Вздохнув полной грудью, Бахадур постучался в запертую дверь: вот-вот сейчас она откроется и появится светлое лицо Шуайнат. А если она не улыбкой, а криком встретит его, волчицей разъяренной накинется?.. Бахадур еще раз глубоко вздохнул и постучал громче. Дверь, так хорошо знакомая, открылась сама, необычно медленно и с протяжным скрипом. На порог, протискиваясь волосатым плечом, неуклюже вылез Синка-Саид.
— Кого ищешь, воробушек? — спросил он хрипло, будто жареных орехов наелся.
— Где Шуайнат?
— Она вышла, парень, вышла… — небрежно пережевывая что-то, ответил Синка-Саид.
— Куда?
— Замуж за меня вышла! Ха-ха-ха… Ты разве не знаешь? Бедняга, не оценили твоих заслуг! Да, по радио сейчас передавали о твоих успехах! Ну что ж, Бахадур, поздравляю! — впервые этот скупой на доброе слово человек назвал его по имени.
…Говорят, у голодного волка, что рыщет по следам отары, в желудке образуется клубок из шерсти овец… Бахадур почувствовал, как горло ему сдавливает такой же клубок из обид и упреков, не дает дышать.
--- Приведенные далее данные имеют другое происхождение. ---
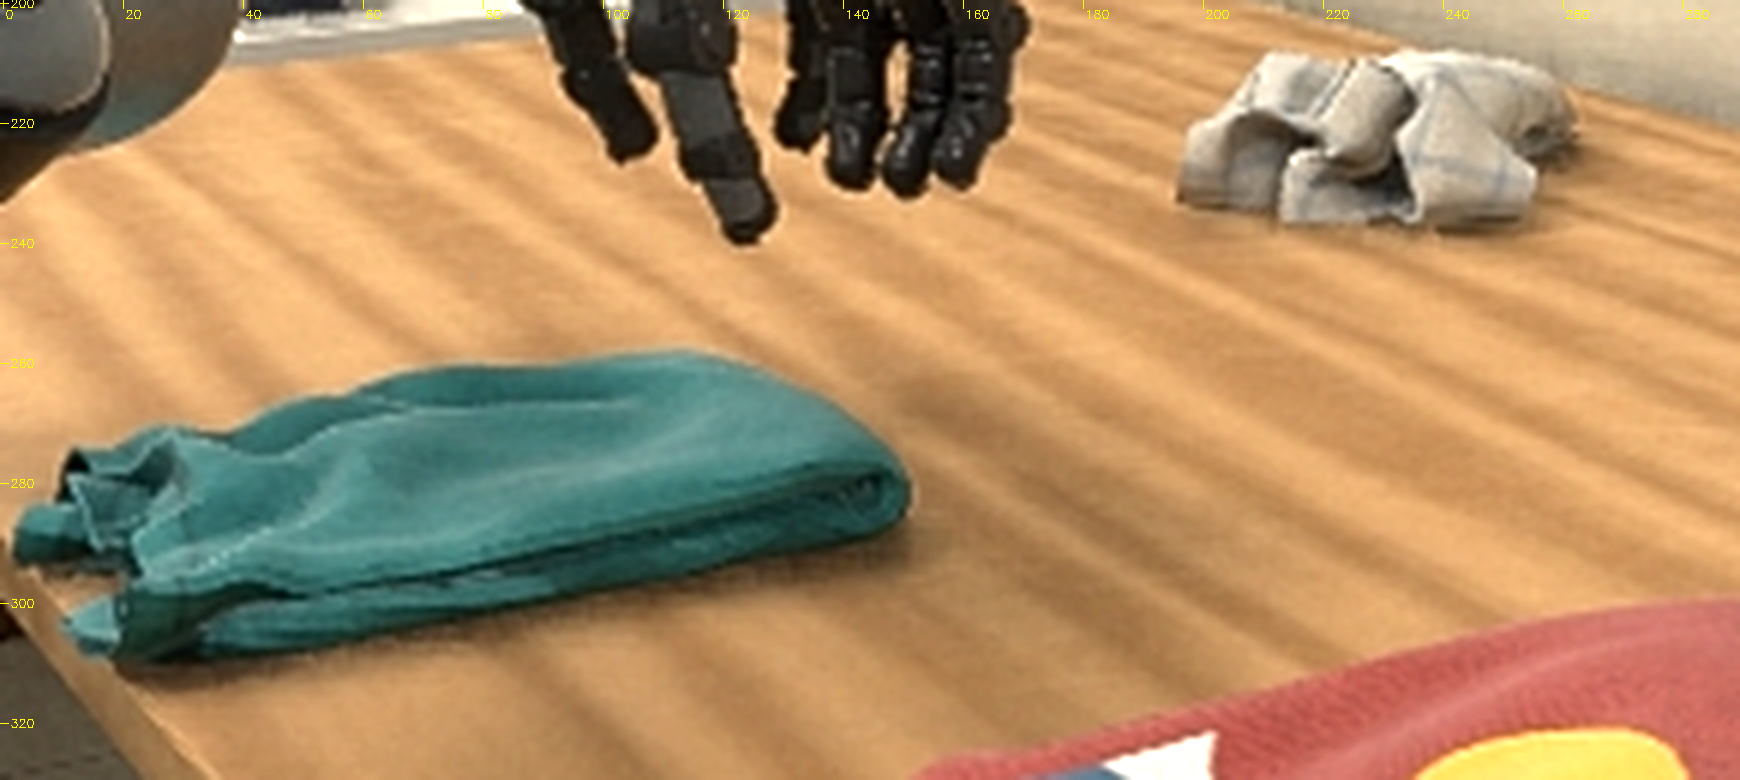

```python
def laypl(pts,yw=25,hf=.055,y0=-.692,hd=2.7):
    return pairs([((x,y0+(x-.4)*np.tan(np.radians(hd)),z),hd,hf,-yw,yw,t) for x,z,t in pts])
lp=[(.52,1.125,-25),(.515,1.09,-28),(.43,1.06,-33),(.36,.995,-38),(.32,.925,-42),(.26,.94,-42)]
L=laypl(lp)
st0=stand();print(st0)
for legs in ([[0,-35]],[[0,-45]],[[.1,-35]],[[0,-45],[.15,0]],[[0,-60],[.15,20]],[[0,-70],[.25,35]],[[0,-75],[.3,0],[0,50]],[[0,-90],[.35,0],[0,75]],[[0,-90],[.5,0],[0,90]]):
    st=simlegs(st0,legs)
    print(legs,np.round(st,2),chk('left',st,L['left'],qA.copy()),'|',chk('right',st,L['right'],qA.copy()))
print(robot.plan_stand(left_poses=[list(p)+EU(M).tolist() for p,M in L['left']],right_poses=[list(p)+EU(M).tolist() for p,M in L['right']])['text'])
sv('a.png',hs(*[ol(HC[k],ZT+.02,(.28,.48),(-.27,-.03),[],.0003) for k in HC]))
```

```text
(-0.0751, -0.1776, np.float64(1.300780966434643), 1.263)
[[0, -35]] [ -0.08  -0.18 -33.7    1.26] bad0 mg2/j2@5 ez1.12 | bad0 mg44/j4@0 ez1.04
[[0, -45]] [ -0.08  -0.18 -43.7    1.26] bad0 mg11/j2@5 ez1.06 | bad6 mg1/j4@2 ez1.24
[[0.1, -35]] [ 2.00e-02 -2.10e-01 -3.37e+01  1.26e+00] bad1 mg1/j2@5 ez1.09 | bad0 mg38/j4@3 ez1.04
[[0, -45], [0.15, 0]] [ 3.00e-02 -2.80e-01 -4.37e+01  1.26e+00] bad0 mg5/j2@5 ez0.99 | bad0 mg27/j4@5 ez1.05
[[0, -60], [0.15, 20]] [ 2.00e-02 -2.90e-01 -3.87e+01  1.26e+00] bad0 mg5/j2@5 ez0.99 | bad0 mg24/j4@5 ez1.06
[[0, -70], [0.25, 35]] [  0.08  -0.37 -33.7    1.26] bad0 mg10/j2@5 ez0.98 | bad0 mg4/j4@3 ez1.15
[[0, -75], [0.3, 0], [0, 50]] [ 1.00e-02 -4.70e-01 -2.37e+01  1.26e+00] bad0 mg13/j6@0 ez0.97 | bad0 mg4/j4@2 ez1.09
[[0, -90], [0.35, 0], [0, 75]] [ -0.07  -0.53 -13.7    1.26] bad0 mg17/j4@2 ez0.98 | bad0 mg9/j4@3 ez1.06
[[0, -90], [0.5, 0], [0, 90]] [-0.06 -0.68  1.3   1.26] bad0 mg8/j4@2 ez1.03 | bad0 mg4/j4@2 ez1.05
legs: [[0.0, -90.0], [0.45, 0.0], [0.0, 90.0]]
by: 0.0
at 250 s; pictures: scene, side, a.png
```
Себя, больше никого, винил он: «Разве так мужчины поступают?! Правильно она сделала! С такими, как я, иного быть не может. Что она могла подумать обо мне? Правильно она решила, так мне, щенку, и надо! Воробушек, неоперившийся…»
У ворот своего дома вспомнил слова отца: «Жизнь — это гора: когда одни поднимаются вверх, для других приходит пора спускаться…»
Ладно! Как бы неприступна ни была его вершина — он готов идти ввысь, что бы ни случилось.
Бахадур помедлил открывать дверь своего дома и долго, словно прощаясь, оглядывал родные Сирагинские горы, залитые солнцем. Он зажмурился не от слепящего отблеска снеговых вершин и синих глыб льда. Черный водопад видели его глаза, черный водопад, каждая капля в котором горела, как чешуя форели, играющей на перекатах горной реки.